Yet he has been careful in recent years to balance the need to promote accuracy
and validation of genetic testing with a desire to promote commercial endeavors
such as 23andMe and deCodeme–companies that offer the direct-to-consumer genetic
testing for dozens of diseases and traits.
Though
critical of the accuracy of some of these tests, Collins believes that they will be
useful in the long run. Under a Collins directorate, we could see an accelerated
effort to standardize and regulate these companies, either voluntarily or, if
that fails, through mandatory rules.
Francis
Collins has been known to make enemies. He still bristles when the rivalry between
him and Craig Venter, his bitter adversary during the race to sequence the
human genome in the 1990s, is brought up.
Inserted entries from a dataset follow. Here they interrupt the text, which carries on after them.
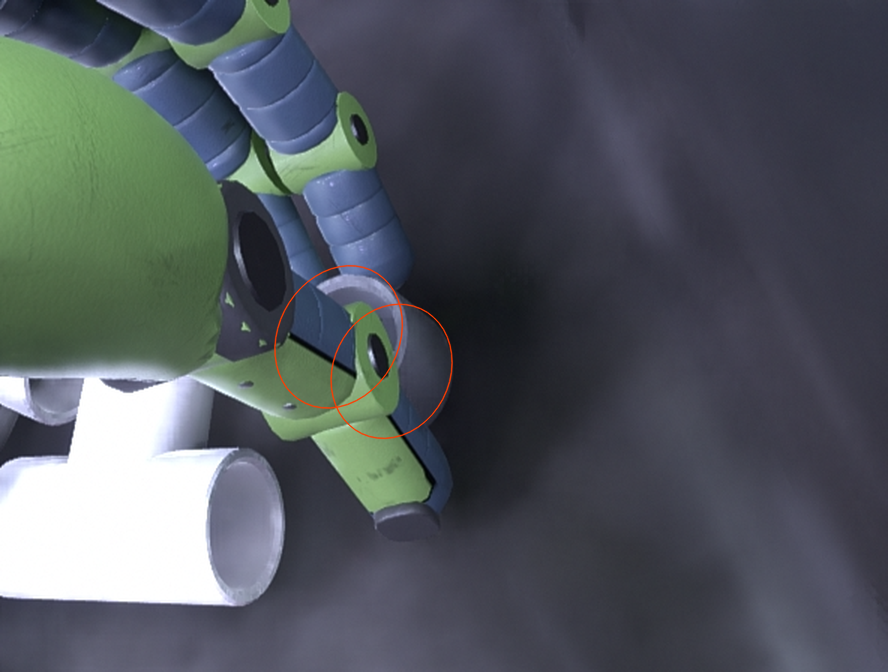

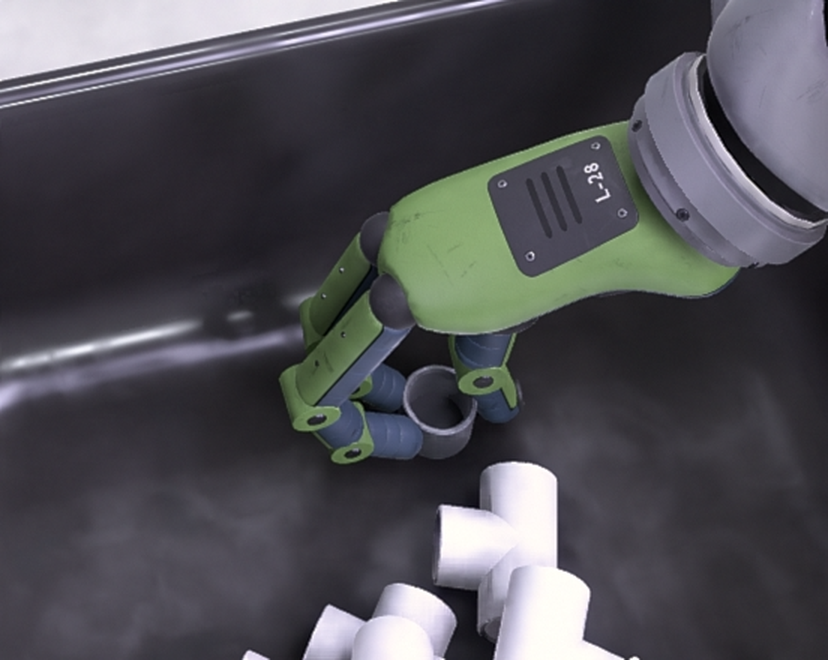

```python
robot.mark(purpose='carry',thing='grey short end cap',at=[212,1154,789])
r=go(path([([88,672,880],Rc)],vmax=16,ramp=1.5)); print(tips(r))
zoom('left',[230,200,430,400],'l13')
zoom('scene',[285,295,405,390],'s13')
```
Other rivals from his past also
remember that the young Collins was willing to aggressively outmaneuver rivals
to get ahead.
“I
have to be honest about my own personality,” Collins said. “I am competitive. I
find it particularly exciting as a scientist to get at something that hasn’t
been done before. It’s an incredible downer to get scooped. This is human
nature.”
When
I sent Collins the profile that I wrote, with the allusion to St. Paul–which appears in my
2006 book Masterminds:
Genius, DNA and the Quest to Rewrite Life–I was sure that he would be
annoyed. But he wasn’t. He found it amusing, signing an e-mail soon after as
coming from “Francis, aka St. Paul.”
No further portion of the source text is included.